Volume XXIX, Bulletin No. 10




Bulletin
on action by the United Nations system and
intergovernmental organizations
relevant to the question of Palestine


Contents

Page
I.
    Secretary-General submits report on Register of Damage
1
II.
    Special Coordinator for Middle East Peace Process briefs Security Council
5


The Bulletin can be found in the United Nations Information System
on the Question of Palestine (UNISPAL) on the Internet at:
http://unispal.un.org.



I. SECRETARY-GENERAL SUBMITS REPORT ON REGISTER OF DAMAGE

On 17 October 2006, the Secretary-General submitted to the General Assembly a report on the institutional framework required for the implementation of the decisions contained in paragraph 4 of General Assembly resolution ES-10/15 of 2 August 2004, in which he was requested to establish a register of damage caused to all natural or legal persons concerned in connection with the advisory opinion of the International Court of Justice of 9 July 2004 on the Legal Consequences of the Construction of a Wall in the Occupied Palestinian Territory, including in and around East Jerusalem. The report is reproduced below (A-ES-10/361):

I. Introduction

1. The present report is submitted pursuant to General Assembly resolution ES-10/15 of 2 August 2004, adopted at the resumed tenth emergency special session of the General Assembly. In paragraph 1 of the resolution, the General Assembly acknowledged the advisory opinion of the International Court of Justice of 9 July 2004 on the Legal Consequences of the Construction of a Wall in the Occupied Palestinian Territory (see A/ES-10/273 and Corr.1), including in and around East Jerusalem. In paragraph 4, the General Assembly requested me to “establish a register of damage caused to all natural or legal persons concerned in connection with paragraphs 152 and 153 of the advisory opinion”.
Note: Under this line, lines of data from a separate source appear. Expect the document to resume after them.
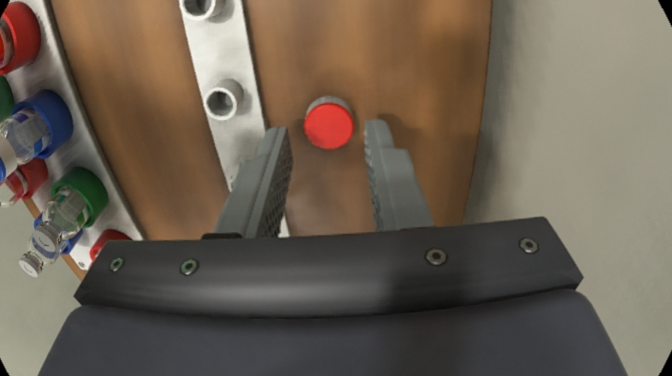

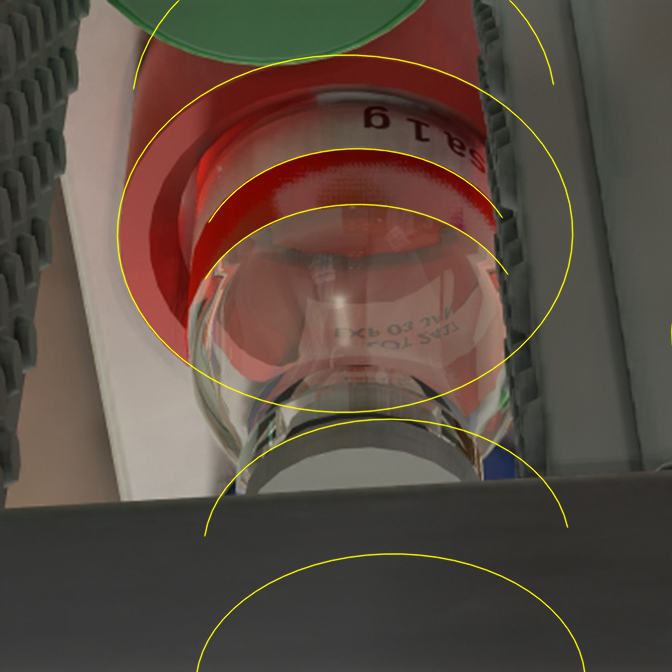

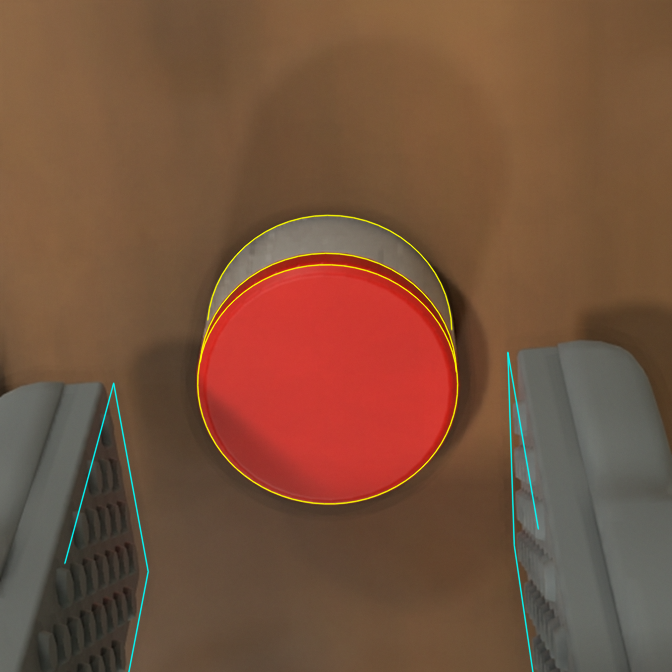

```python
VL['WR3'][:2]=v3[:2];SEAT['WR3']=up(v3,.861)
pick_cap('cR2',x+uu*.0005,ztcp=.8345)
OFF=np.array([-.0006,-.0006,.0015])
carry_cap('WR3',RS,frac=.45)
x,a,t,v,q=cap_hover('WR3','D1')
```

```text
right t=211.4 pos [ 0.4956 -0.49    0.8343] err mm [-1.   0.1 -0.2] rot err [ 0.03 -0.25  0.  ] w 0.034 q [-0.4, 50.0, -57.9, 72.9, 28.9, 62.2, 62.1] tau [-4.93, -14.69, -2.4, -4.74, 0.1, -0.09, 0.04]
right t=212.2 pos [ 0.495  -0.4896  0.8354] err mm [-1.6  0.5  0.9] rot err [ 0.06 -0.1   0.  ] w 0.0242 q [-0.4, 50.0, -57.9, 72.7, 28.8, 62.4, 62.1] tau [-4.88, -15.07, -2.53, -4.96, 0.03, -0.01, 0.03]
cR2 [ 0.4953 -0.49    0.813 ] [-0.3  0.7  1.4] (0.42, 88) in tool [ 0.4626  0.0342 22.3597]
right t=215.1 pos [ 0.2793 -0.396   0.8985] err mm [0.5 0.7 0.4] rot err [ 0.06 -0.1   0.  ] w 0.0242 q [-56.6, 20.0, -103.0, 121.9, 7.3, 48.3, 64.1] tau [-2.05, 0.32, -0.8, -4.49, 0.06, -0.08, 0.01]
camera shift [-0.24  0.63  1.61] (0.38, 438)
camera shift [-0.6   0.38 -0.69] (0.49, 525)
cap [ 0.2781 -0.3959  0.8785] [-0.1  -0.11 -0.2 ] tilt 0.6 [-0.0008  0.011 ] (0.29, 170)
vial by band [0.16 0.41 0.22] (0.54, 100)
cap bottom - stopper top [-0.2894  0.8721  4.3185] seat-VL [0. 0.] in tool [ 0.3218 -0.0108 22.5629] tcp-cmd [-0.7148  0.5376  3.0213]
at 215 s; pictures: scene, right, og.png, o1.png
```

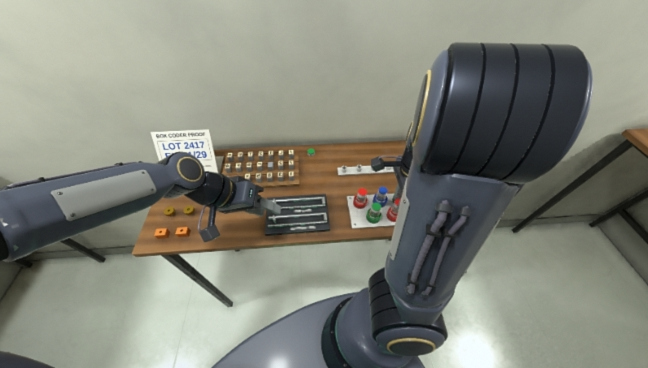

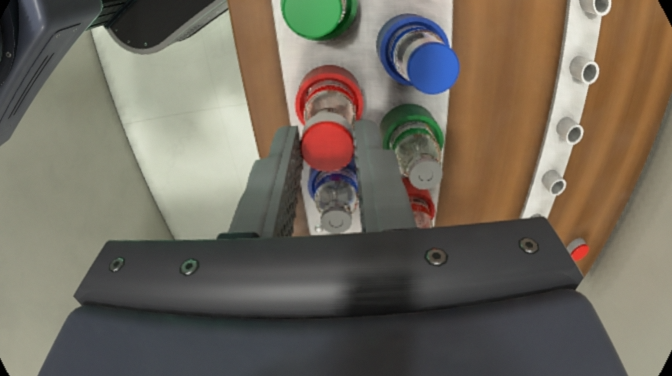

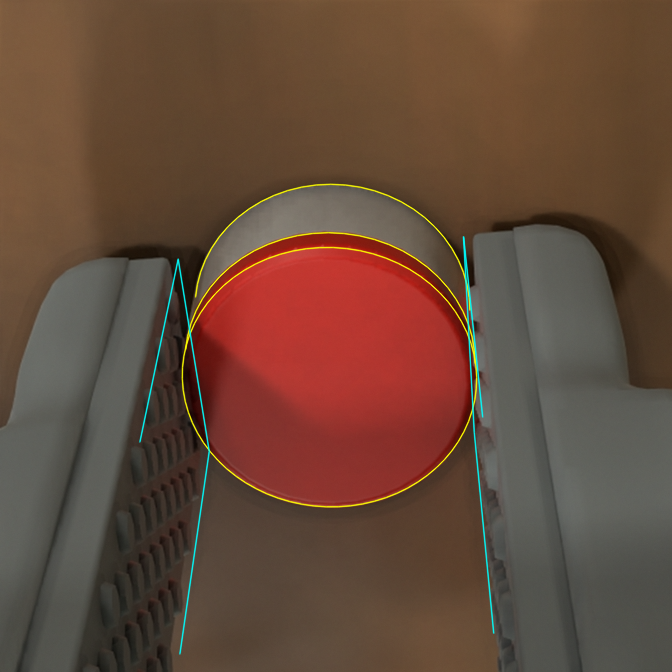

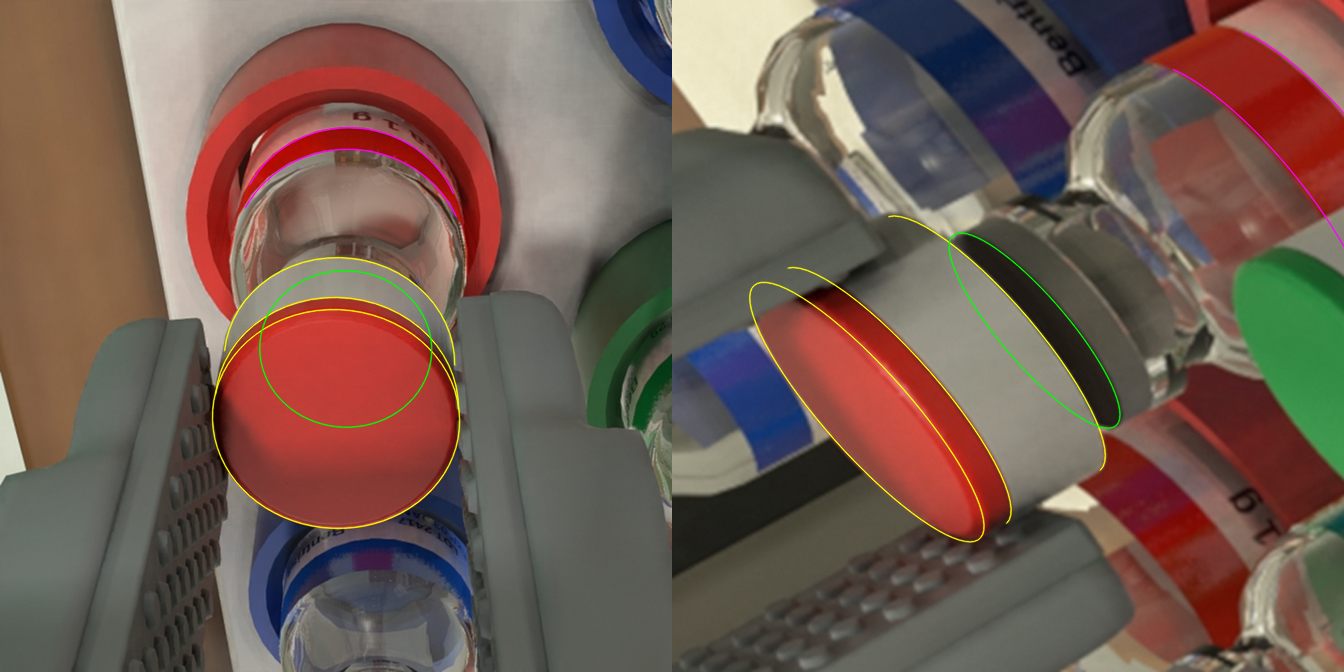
2. In its advisory opinion, the International Court of Justice had concluded that by the construction of the wall1 in the Occupied Palestinian Territory, Israel had violated various international law obligations incumbent upon it (para. 143) and that since the construction of the wall entailed the requisition and destruction of homes, businesses and agricultural holdings (para. 152), “Israel has the obligation to make reparation for the damage caused to all the natural and legal persons concerned”. In paragraph 153 of its opinion, the Court said:

“Israel is accordingly under an obligation to return the land, orchards, olive groves and other immovable property seized from any natural or legal person for purposes of construction of the wall in the Occupied Palestinian Territory. In the event that such restitution should prove to be materially impossible, Israel has an obligation to compensate the persons in question for the damage suffered. The Court considers that Israel also has an obligation to compensate, in accordance with the applicable rules of international law, all natural or legal persons having suffered any form of material damage as a result of the wall’s construction”.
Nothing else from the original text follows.